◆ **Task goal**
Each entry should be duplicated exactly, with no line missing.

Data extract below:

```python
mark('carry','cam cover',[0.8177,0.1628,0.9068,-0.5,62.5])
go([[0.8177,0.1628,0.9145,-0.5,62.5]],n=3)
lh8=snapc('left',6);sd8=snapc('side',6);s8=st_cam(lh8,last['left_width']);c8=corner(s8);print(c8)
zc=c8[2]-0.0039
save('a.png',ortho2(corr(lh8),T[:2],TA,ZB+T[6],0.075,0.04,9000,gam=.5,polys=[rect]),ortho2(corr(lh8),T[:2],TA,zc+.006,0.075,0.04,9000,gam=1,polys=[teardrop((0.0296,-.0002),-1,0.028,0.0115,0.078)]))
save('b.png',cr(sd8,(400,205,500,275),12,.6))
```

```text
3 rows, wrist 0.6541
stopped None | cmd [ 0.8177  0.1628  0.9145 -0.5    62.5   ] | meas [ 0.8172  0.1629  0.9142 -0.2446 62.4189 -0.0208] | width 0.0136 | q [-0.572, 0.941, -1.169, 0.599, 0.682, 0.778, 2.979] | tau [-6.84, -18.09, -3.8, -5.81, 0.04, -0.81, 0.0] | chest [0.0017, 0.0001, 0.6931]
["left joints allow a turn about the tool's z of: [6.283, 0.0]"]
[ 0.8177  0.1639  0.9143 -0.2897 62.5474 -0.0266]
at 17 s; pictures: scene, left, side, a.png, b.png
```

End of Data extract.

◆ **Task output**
```python
mark('carry','cam cover',[0.8177,0.1628,0.9068,-0.5,62.5])
go([[0.8177,0.1628,0.9145,-0.5,62.5]],n=3)
lh8=snapc('left',6);sd8=snapc('side',6);s8=st_cam(lh8,last['left_width']);c8=corner(s8);print(c8)
zc=c8[2]-0.0039
save('a.png',ortho2(corr(lh8),T[:2],TA,ZB+T[6],0.075,0.04,9000,gam=.5,polys=[rect]),ortho2(corr(lh8),T[:2],TA,zc+.006,0.075,0.04,9000,gam=1,polys=[teardrop((0.0296,-.0002),-1,0.028,0.0115,0.078)]))
save('b.png',cr(sd8,(400,205,500,275),12,.6))
```

```text
3 rows, wrist 0.6541
stopped None | cmd [ 0.8177  0.1628  0.9145 -0.5    62.5   ] | meas [ 0.8172  0.1629  0.9142 -0.2446 62.4189 -0.0208] | width 0.0136 | q [-0.572, 0.941, -1.169, 0.599, 0.682, 0.778, 2.979] | tau [-6.84, -18.09, -3.8, -5.81, 0.04, -0.81, 0.0] | chest [0.0017, 0.0001, 0.6931]
["left joints allow a turn about the tool's z of: [6.283, 0.0]"]
[ 0.8177  0.1639  0.9143 -0.2897 62.5474 -0.0266]
at 17 s; pictures: scene, left, side, a.png, b.png
```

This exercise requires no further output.